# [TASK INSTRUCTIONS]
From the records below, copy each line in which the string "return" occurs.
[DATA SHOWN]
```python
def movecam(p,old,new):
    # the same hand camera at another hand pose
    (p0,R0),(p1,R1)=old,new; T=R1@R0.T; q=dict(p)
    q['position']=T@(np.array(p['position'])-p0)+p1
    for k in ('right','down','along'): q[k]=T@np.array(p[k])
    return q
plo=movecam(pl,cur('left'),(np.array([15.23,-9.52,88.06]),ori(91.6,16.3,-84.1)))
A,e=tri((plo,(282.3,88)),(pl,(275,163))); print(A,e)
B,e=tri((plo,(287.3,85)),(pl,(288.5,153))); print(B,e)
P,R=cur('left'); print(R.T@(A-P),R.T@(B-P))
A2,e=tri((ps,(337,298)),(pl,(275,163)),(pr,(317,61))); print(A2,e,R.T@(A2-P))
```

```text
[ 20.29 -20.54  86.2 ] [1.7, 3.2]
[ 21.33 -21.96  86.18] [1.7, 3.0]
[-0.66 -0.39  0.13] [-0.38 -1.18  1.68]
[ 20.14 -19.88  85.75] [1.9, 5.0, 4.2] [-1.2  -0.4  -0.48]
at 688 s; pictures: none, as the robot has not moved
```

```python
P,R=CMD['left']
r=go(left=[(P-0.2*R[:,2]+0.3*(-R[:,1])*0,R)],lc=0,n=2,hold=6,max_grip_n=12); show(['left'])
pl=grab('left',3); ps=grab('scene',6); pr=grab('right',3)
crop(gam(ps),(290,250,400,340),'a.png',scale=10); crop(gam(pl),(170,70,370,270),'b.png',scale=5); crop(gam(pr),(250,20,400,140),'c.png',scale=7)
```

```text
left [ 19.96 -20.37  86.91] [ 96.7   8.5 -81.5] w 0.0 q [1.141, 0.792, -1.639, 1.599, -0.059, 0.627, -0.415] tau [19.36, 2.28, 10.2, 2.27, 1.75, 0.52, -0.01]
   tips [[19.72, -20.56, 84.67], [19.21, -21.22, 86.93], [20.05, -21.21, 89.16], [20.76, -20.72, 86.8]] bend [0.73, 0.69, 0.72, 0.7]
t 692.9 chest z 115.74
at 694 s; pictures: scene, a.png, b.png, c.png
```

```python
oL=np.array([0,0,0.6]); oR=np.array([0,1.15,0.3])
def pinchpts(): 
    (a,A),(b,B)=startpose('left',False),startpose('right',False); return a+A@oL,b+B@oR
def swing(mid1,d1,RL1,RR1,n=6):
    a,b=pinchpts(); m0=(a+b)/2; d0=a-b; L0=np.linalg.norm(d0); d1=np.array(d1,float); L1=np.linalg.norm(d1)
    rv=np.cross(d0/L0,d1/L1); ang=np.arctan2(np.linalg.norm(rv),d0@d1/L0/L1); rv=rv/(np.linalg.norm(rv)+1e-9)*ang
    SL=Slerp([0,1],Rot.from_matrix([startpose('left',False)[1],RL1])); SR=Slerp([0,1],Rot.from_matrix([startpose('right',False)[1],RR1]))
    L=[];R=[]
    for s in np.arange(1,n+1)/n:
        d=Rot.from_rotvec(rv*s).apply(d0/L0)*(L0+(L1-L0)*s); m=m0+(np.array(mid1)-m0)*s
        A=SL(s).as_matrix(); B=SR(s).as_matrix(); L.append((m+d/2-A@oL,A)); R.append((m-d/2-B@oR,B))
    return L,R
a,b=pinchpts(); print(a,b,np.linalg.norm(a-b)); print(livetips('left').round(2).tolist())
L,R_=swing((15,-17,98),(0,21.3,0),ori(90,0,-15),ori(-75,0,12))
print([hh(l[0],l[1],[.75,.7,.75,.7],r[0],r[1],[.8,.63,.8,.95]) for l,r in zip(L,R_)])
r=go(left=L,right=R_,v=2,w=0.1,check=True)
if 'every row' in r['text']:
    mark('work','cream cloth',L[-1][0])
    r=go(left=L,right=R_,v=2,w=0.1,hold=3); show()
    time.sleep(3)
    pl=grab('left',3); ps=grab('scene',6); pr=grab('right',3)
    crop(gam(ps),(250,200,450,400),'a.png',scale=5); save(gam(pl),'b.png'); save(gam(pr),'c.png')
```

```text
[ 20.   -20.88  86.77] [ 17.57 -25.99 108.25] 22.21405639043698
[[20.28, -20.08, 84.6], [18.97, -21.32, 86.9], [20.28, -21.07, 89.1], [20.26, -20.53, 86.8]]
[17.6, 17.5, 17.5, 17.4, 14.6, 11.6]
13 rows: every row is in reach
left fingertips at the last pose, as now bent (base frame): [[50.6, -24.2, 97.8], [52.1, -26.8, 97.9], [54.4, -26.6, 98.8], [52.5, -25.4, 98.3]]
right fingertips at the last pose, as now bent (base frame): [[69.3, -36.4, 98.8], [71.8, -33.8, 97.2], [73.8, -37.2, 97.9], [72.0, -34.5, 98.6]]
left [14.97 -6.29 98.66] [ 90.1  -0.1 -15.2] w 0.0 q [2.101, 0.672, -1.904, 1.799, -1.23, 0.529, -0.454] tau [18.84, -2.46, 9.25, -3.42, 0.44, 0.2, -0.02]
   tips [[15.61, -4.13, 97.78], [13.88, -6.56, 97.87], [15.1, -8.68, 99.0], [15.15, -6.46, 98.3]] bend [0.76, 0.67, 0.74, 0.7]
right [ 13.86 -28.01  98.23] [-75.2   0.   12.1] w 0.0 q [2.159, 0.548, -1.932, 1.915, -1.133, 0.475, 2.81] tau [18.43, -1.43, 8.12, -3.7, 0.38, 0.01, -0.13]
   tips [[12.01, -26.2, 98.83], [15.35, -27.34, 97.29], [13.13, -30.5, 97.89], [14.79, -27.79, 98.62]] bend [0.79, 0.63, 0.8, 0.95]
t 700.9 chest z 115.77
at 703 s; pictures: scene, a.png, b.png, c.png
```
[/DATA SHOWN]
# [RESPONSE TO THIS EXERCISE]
    return q
    (a,A),(b,B)=startpose('left',False),startpose('right',False); return a+A@oL,b+B@oR
    return L,R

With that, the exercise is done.